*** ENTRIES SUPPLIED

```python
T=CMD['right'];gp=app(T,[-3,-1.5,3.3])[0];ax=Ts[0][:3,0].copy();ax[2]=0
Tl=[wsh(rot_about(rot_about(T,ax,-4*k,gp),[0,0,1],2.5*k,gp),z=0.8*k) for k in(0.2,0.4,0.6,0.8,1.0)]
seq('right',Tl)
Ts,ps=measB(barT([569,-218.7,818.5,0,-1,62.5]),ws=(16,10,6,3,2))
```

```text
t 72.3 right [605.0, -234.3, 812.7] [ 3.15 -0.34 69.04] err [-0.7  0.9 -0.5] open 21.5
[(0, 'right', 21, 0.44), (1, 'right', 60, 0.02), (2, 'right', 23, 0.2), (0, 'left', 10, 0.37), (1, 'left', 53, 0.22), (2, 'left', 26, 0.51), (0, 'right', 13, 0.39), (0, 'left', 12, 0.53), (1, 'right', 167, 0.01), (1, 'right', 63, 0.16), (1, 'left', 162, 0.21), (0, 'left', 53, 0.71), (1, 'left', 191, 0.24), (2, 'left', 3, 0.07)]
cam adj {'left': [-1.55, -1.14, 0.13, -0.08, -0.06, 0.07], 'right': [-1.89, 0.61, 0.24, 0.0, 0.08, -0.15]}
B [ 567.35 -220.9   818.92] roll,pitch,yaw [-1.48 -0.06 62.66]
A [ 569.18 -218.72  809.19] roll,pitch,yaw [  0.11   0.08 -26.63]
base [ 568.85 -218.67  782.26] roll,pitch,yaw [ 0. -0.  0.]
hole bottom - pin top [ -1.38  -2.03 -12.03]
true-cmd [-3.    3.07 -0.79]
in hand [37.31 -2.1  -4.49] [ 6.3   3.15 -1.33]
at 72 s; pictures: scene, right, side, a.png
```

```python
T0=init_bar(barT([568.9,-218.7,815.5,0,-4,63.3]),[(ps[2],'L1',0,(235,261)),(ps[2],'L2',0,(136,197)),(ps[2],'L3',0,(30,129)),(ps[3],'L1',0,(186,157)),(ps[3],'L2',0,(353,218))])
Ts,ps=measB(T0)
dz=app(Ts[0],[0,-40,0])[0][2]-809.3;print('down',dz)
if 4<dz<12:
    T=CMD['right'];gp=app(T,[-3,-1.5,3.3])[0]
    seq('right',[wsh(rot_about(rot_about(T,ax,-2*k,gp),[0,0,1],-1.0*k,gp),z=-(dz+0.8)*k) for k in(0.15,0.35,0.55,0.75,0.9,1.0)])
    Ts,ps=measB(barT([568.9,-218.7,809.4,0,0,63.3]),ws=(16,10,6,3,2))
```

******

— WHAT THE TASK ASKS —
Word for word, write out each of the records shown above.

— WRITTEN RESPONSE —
```python
T=CMD['right'];gp=app(T,[-3,-1.5,3.3])[0];ax=Ts[0][:3,0].copy();ax[2]=0
Tl=[wsh(rot_about(rot_about(T,ax,-4*k,gp),[0,0,1],2.5*k,gp),z=0.8*k) for k in(0.2,0.4,0.6,0.8,1.0)]
seq('right',Tl)
Ts,ps=measB(barT([569,-218.7,818.5,0,-1,62.5]),ws=(16,10,6,3,2))
```

```text
t 72.3 right [605.0, -234.3, 812.7] [ 3.15 -0.34 69.04] err [-0.7  0.9 -0.5] open 21.5
[(0, 'right', 21, 0.44), (1, 'right', 60, 0.02), (2, 'right', 23, 0.2), (0, 'left', 10, 0.37), (1, 'left', 53, 0.22), (2, 'left', 26, 0.51), (0, 'right', 13, 0.39), (0, 'left', 12, 0.53), (1, 'right', 167, 0.01), (1, 'right', 63, 0.16), (1, 'left', 162, 0.21), (0, 'left', 53, 0.71), (1, 'left', 191, 0.24), (2, 'left', 3, 0.07)]
cam adj {'left': [-1.55, -1.14, 0.13, -0.08, -0.06, 0.07], 'right': [-1.89, 0.61, 0.24, 0.0, 0.08, -0.15]}
B [ 567.35 -220.9   818.92] roll,pitch,yaw [-1.48 -0.06 62.66]
A [ 569.18 -218.72  809.19] roll,pitch,yaw [  0.11   0.08 -26.63]
base [ 568.85 -218.67  782.26] roll,pitch,yaw [ 0. -0.  0.]
hole bottom - pin top [ -1.38  -2.03 -12.03]
true-cmd [-3.    3.07 -0.79]
in hand [37.31 -2.1  -4.49] [ 6.3   3.15 -1.33]
at 72 s; pictures: scene, right, side, a.png
```

```python
T0=init_bar(barT([568.9,-218.7,815.5,0,-4,63.3]),[(ps[2],'L1',0,(235,261)),(ps[2],'L2',0,(136,197)),(ps[2],'L3',0,(30,129)),(ps[3],'L1',0,(186,157)),(ps[3],'L2',0,(353,218))])
Ts,ps=measB(T0)
dz=app(Ts[0],[0,-40,0])[0][2]-809.3;print('down',dz)
if 4<dz<12:
    T=CMD['right'];gp=app(T,[-3,-1.5,3.3])[0]
    seq('right',[wsh(rot_about(rot_about(T,ax,-2*k,gp),[0,0,1],-1.0*k,gp),z=-(dz+0.8)*k) for k in(0.15,0.35,0.55,0.75,0.9,1.0)])
    Ts,ps=measB(barT([568.9,-218.7,809.4,0,0,63.3]),ws=(16,10,6,3,2))
```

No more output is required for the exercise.